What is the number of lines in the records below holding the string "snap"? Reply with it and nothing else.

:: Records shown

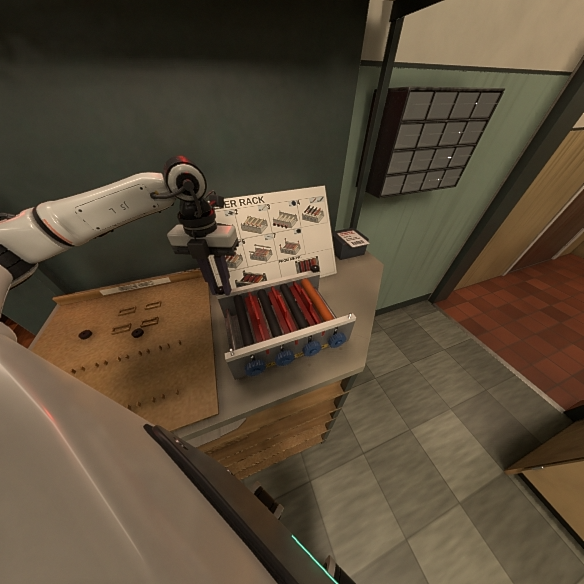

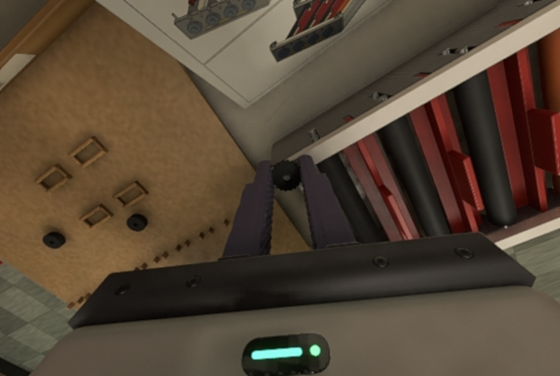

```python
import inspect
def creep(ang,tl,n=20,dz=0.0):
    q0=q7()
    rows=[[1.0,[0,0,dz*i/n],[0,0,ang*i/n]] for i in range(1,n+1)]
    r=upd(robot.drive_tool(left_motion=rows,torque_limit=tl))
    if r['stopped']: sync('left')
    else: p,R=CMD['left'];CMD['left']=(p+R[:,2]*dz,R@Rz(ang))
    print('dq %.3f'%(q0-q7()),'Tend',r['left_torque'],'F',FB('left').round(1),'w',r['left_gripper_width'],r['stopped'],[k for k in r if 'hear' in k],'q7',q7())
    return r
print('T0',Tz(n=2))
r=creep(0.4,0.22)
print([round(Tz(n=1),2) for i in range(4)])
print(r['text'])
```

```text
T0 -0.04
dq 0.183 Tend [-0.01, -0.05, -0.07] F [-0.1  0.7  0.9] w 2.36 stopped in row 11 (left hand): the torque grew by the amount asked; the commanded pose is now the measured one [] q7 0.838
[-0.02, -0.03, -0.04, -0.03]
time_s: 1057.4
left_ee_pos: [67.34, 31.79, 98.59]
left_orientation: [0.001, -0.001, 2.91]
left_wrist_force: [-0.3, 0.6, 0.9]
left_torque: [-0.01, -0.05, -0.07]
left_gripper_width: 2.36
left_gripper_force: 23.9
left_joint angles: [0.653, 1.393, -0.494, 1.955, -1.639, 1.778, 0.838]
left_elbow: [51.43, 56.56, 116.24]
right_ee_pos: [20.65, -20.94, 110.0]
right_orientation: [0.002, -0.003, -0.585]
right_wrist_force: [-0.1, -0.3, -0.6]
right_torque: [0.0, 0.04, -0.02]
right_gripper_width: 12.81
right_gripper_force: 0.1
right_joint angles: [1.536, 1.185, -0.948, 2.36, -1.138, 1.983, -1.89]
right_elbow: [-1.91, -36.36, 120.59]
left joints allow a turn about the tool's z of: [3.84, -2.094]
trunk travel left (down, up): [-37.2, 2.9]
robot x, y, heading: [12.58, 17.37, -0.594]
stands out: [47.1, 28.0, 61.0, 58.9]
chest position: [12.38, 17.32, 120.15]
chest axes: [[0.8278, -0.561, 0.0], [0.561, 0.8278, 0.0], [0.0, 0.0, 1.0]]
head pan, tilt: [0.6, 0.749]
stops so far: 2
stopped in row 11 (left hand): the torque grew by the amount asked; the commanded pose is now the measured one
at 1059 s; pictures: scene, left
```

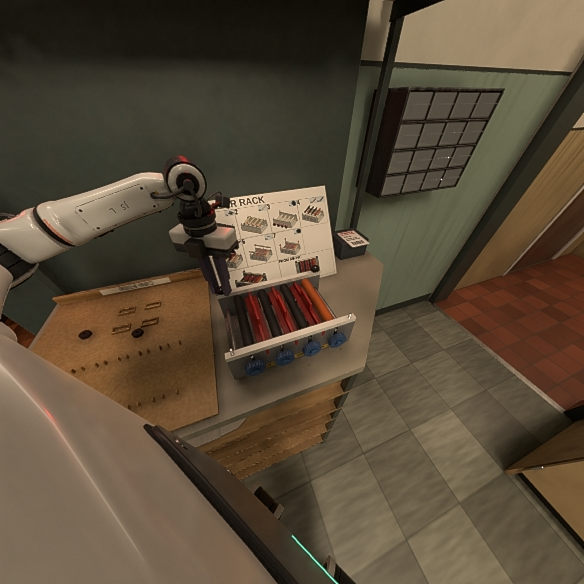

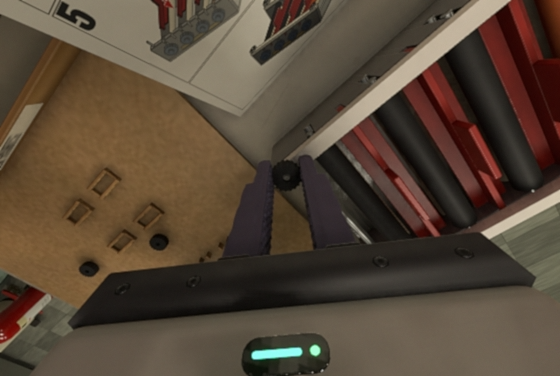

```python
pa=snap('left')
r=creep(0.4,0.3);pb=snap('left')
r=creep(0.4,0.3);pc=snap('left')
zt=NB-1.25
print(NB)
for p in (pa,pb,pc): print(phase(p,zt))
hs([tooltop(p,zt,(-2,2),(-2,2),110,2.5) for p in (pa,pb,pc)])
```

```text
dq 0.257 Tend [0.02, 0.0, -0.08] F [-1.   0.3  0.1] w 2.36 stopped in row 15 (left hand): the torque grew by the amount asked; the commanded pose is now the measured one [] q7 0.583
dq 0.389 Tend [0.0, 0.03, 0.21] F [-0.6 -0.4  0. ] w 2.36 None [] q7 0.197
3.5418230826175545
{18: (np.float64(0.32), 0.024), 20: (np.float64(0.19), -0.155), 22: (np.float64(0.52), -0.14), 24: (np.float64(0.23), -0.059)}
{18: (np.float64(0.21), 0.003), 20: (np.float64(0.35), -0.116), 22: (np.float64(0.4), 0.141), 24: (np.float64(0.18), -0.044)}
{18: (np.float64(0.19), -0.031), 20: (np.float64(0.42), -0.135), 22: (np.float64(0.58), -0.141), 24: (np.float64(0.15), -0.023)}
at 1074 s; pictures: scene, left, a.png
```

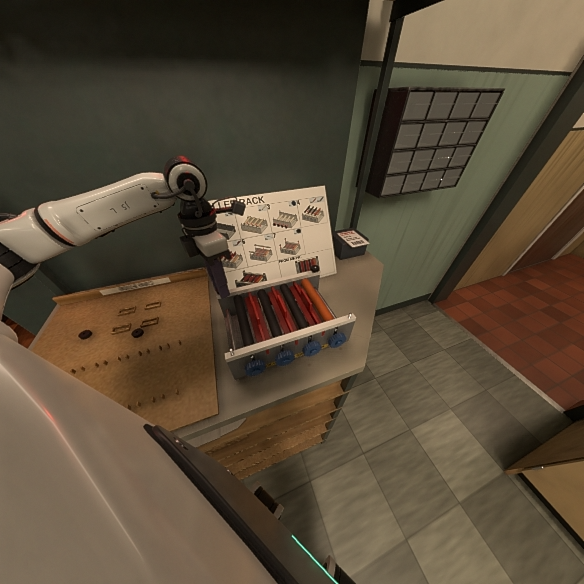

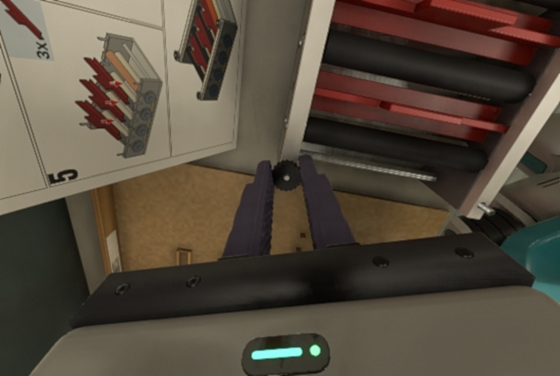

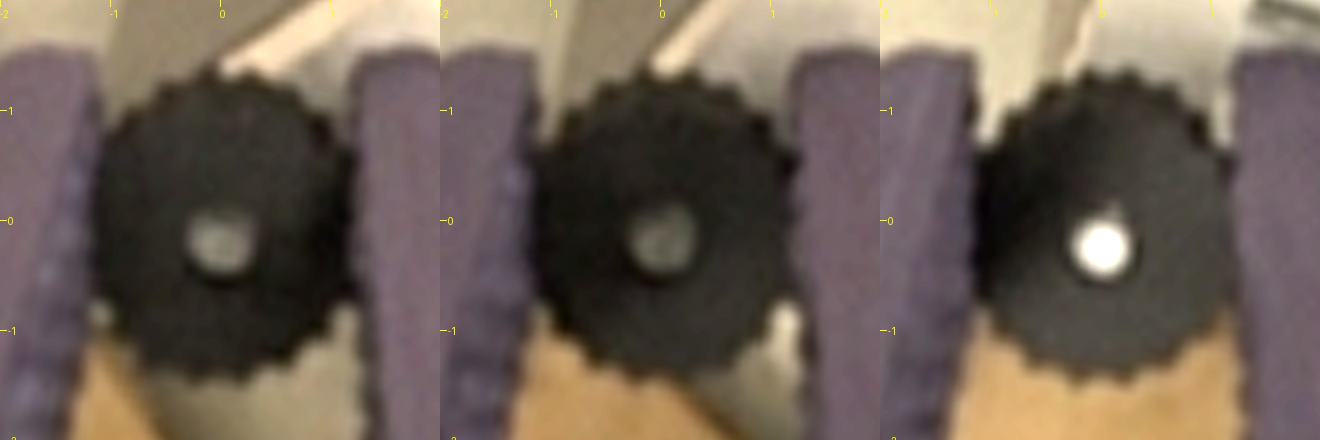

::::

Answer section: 3